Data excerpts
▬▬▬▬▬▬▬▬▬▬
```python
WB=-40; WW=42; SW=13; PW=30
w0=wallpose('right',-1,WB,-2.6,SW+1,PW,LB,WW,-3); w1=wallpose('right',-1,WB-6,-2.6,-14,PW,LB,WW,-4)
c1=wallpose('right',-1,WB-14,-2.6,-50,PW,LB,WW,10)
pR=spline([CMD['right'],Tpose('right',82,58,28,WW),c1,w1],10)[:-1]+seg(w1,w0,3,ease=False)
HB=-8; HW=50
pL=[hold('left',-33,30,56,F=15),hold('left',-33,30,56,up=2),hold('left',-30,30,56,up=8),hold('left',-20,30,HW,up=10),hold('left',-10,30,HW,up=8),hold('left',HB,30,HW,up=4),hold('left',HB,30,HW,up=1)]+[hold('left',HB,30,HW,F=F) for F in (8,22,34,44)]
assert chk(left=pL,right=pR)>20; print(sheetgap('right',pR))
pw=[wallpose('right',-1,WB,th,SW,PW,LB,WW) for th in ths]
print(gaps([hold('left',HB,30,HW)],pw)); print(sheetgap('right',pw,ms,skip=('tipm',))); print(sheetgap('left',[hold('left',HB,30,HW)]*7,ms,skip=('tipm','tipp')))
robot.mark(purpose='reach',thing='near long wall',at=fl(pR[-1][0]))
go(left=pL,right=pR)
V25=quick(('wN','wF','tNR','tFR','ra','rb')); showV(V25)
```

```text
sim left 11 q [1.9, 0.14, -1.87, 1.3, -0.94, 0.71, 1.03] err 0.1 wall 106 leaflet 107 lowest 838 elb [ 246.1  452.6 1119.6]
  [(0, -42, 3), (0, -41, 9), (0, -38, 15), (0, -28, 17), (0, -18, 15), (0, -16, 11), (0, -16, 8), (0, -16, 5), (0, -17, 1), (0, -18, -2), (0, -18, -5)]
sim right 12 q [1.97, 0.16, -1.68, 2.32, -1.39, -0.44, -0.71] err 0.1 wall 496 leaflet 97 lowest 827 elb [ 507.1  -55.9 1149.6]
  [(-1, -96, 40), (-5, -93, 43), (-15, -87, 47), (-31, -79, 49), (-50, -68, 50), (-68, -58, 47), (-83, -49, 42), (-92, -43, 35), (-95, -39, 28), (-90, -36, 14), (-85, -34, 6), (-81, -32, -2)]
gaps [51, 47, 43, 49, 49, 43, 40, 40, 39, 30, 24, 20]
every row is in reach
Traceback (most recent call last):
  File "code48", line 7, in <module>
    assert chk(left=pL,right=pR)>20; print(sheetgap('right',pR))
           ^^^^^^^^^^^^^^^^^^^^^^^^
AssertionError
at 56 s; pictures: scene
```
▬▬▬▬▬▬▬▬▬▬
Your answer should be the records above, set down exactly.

```python
WB=-40; WW=42; SW=13; PW=30
w0=wallpose('right',-1,WB,-2.6,SW+1,PW,LB,WW,-3); w1=wallpose('right',-1,WB-6,-2.6,-14,PW,LB,WW,-4)
c1=wallpose('right',-1,WB-14,-2.6,-50,PW,LB,WW,10)
pR=spline([CMD['right'],Tpose('right',82,58,28,WW),c1,w1],10)[:-1]+seg(w1,w0,3,ease=False)
HB=-8; HW=50
pL=[hold('left',-33,30,56,F=15),hold('left',-33,30,56,up=2),hold('left',-30,30,56,up=8),hold('left',-20,30,HW,up=10),hold('left',-10,30,HW,up=8),hold('left',HB,30,HW,up=4),hold('left',HB,30,HW,up=1)]+[hold('left',HB,30,HW,F=F) for F in (8,22,34,44)]
assert chk(left=pL,right=pR)>20; print(sheetgap('right',pR))
pw=[wallpose('right',-1,WB,th,SW,PW,LB,WW) for th in ths]
print(gaps([hold('left',HB,30,HW)],pw)); print(sheetgap('right',pw,ms,skip=('tipm',))); print(sheetgap('left',[hold('left',HB,30,HW)]*7,ms,skip=('tipm','tipp')))
robot.mark(purpose='reach',thing='near long wall',at=fl(pR[-1][0]))
go(left=pL,right=pR)
V25=quick(('wN','wF','tNR','tFR','ra','rb')); showV(V25)
```

```text
sim left 11 q [1.9, 0.14, -1.87, 1.3, -0.94, 0.71, 1.03] err 0.1 wall 106 leaflet 107 lowest 838 elb [ 246.1  452.6 1119.6]
  [(0, -42, 3), (0, -41, 9), (0, -38, 15), (0, -28, 17), (0, -18, 15), (0, -16, 11), (0, -16, 8), (0, -16, 5), (0, -17, 1), (0, -18, -2), (0, -18, -5)]
sim right 12 q [1.97, 0.16, -1.68, 2.32, -1.39, -0.44, -0.71] err 0.1 wall 496 leaflet 97 lowest 827 elb [ 507.1  -55.9 1149.6]
  [(-1, -96, 40), (-5, -93, 43), (-15, -87, 47), (-31, -79, 49), (-50, -68, 50), (-68, -58, 47), (-83, -49, 42), (-92, -43, 35), (-95, -39, 28), (-90, -36, 14), (-85, -34, 6), (-81, -32, -2)]
gaps [51, 47, 43, 49, 49, 43, 40, 40, 39, 30, 24, 20]
every row is in reach
Traceback (most recent call last):
  File "code48", line 7, in <module>
    assert chk(left=pL,right=pR)>20; print(sheetgap('right',pR))
           ^^^^^^^^^^^^^^^^^^^^^^^^
AssertionError
at 56 s; pictures: scene
```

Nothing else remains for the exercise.